Es wird immer von den Erfolgen der Knappenschmiede gesprochen. Dabei fällt der Rückblick auf die Saison, mit Ausnahme der U19, nicht gerade rosig aus. Die U23 bleibt Oberligist, die U17 hat zwölf Punkte Rückstand auf Borussia Dortmund. Auch die U16 und die U15 sind hinter dem BVB geblieben.

Norbert Elgert: Das kann sich auch wieder ändern. Wir sollten unsere Motivation nicht aus dem BVB ziehen, der seine eigene Philosophie hat und seinen eigenen Weg geht. Natürlich möchten wir aber viel lieber vor Dortmund stehen als dahinter.

Welcher Spieler aus Ihrer U19 kann es denn auf Schalke schaffen?

Norbert Elgert: Wir haben von unserer Intensität, Mentalität und von unserer großen Geschlossenheit gelebt.
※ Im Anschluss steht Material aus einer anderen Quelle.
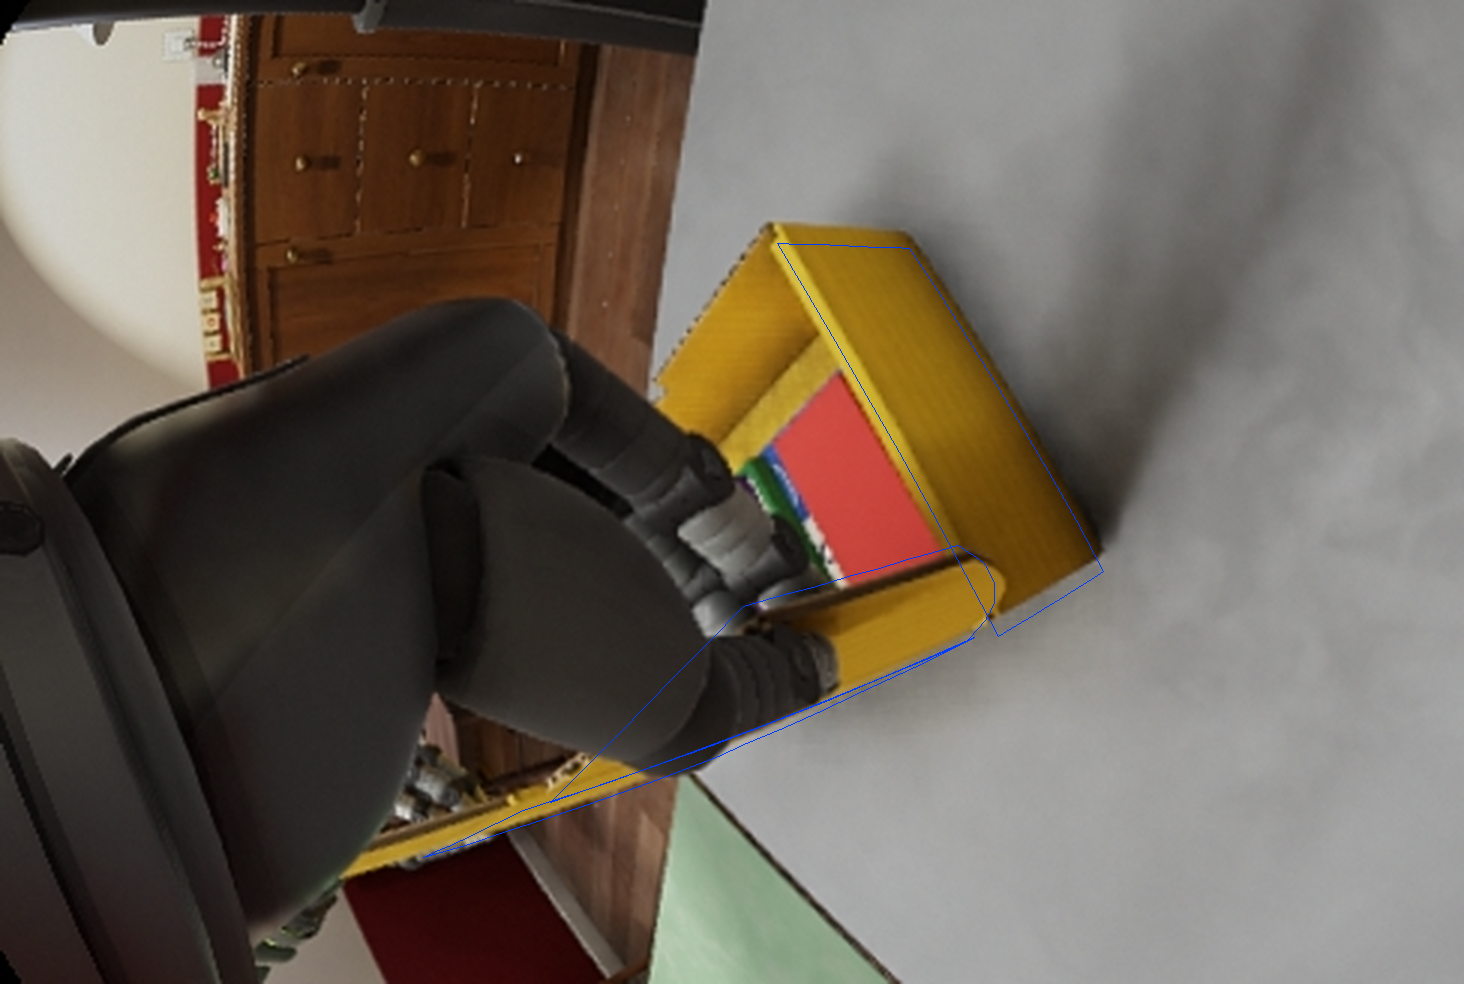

Wir hatten viele richtig gute Jungs, die aber diesen einen entscheidenden Schritt, wie im vergangenen Jahr etwa Weston McKennie, noch nicht ganz gegangen sind. Was nicht ist, kann aber noch werden. Einige werden die Chance bekommen, sich während der China-Reise der Profis zu präsentieren und aufzudrängen.

Auf Schalke wird für 95 Millionen Euro ein neues Vereinsgelände gebaut, das auch die Knappenschmiede auf ein neues Level heben wird. Inwieweit werden die Jugendmannschaften davon profitieren?

Norbert Elgert: Die Baupläne, gibt es ja schon lange, jetzt werden sie realisiert. Daran hat Christian Heidel definitiv den größten Anteil. Die Neugestaltung des Vereinsgeländes beeinflusst allein das Training enorm. Auf einem schlechten Rasen kannst du keinen Spitzenfußball lehren. Das „Tor auf Schalke“ kann uns auch behilflich sein, Spieler zu überzeugen, zu uns zu kommen. Denn sie werden von der neuen Anlage sicherlich genauso begeistert sein wie wir. Das ist wie im Restaurant: Das Auge isst mit.

Aufsichtsrats-Chef Clemens Tönnies nannte Sie während der Jahreshauptversammlung seinen Freund und bedankte sich für Ihre hervorragende Arbeit. Berührt Sie das?

Norbert Elgert: Ich habe mir an diesem Tag das Spiel unserer U17 gegen Bielefeld angeschaut und war deshalb nicht in der Arena. Aber natürlich freut und berührt mich diese Wertschätzung. Ich beziehe diese lieben Worte und den Applaus aber auf alle Mitarbeiter der Knappenschmiede. Dass zwischen Clemens und mir eine Freundschaft entstanden ist, bestätige ich gerne. Ich schätze ihn sehr. Er hatte auch einen ganz entscheidenden Anteil daran, dass ich meinen Vertrag auf Schalke vor zwei Jahren verlängert habe.